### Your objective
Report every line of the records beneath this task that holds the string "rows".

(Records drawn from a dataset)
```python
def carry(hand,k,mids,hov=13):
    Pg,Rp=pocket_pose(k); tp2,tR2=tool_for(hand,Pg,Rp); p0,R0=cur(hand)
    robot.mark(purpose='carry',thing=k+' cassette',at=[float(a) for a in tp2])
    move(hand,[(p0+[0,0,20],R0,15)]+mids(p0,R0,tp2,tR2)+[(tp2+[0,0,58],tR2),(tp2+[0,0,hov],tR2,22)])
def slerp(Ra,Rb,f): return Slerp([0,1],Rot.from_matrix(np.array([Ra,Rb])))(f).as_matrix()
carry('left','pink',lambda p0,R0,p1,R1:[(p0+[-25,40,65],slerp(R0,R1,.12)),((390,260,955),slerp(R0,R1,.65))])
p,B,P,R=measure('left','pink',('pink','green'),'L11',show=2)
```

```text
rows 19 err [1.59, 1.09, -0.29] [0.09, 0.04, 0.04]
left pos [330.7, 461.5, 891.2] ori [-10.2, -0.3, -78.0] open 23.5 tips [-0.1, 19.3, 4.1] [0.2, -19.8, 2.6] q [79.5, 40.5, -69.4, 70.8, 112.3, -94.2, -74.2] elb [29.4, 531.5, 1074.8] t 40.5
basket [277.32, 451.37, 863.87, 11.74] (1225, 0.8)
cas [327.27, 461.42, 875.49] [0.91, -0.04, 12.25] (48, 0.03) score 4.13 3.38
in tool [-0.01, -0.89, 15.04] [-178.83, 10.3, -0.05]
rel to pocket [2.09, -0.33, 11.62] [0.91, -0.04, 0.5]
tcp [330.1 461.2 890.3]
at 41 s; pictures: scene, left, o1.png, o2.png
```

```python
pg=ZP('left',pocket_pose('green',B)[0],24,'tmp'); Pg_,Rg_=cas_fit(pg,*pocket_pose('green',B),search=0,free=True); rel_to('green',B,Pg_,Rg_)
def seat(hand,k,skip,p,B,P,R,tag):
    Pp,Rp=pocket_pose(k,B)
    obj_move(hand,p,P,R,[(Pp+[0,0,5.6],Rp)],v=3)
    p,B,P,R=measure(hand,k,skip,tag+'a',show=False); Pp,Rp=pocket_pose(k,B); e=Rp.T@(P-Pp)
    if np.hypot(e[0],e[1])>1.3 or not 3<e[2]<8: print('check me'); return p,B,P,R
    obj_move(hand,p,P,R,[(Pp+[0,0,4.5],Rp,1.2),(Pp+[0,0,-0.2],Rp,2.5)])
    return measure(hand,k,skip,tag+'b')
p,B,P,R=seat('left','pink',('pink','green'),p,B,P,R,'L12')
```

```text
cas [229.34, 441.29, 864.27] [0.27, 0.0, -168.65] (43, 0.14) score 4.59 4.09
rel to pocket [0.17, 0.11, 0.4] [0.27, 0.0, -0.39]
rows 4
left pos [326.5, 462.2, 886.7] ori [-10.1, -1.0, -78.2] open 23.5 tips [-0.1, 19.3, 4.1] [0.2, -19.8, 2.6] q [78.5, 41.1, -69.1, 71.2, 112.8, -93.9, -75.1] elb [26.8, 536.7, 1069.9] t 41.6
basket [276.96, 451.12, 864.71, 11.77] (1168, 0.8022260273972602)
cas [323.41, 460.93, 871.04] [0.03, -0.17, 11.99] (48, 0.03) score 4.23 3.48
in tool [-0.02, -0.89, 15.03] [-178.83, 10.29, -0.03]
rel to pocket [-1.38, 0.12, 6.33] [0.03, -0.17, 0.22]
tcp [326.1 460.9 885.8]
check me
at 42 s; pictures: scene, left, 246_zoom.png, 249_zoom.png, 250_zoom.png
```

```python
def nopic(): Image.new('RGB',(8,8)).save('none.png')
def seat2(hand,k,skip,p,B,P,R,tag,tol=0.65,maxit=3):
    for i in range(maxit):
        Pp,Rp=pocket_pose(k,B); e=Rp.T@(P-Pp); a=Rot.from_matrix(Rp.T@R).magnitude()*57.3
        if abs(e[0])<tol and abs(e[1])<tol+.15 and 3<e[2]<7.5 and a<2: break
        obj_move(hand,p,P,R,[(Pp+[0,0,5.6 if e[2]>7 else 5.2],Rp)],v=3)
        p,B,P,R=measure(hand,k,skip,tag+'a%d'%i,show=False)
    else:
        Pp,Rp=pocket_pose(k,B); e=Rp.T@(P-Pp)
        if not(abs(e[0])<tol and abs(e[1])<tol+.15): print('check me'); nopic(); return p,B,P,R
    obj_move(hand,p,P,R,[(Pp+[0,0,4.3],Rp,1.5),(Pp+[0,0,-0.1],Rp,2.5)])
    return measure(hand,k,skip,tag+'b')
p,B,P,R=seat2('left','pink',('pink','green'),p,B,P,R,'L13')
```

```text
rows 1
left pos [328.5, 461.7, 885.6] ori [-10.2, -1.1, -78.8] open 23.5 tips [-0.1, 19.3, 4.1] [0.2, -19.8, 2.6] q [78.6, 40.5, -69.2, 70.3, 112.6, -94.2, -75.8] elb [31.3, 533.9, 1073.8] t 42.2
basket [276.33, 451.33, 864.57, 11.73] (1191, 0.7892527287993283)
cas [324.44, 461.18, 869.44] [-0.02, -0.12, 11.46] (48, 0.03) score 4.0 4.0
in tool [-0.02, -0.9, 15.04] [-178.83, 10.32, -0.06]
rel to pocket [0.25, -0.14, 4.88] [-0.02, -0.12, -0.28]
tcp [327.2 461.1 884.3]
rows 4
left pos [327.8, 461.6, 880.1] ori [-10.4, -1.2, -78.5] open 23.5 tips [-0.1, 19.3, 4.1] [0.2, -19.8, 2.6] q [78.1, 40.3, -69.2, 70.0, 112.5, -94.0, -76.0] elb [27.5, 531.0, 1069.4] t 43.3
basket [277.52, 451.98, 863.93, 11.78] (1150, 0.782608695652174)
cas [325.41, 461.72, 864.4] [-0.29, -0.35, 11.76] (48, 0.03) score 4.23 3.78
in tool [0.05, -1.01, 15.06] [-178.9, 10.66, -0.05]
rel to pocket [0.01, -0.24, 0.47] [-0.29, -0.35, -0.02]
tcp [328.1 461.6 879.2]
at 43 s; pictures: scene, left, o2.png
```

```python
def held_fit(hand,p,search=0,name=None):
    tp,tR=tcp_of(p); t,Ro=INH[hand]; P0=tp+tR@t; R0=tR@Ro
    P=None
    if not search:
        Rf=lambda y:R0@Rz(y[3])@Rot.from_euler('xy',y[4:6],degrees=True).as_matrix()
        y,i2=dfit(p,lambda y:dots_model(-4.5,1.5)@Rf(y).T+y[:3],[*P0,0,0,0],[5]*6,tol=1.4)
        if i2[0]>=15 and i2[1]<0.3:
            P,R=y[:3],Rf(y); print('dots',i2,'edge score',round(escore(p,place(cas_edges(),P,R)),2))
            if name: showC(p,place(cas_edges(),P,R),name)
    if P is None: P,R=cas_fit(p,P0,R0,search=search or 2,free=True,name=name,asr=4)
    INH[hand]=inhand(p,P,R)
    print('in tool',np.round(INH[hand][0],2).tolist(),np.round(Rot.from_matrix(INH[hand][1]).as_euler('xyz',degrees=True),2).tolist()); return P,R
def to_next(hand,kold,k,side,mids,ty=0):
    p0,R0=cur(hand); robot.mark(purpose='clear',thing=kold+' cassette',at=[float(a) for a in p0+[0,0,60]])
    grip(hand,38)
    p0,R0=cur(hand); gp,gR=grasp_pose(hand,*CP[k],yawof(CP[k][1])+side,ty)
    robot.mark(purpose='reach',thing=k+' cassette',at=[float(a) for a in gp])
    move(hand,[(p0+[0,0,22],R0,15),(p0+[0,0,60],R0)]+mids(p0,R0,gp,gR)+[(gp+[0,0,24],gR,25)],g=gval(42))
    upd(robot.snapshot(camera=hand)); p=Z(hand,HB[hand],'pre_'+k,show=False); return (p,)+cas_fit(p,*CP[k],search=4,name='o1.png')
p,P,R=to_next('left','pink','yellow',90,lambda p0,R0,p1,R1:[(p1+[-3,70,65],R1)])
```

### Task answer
rows 19 err [1.59, 1.09, -0.29] [0.09, 0.04, 0.04]
rows 4
rows 1
rows 4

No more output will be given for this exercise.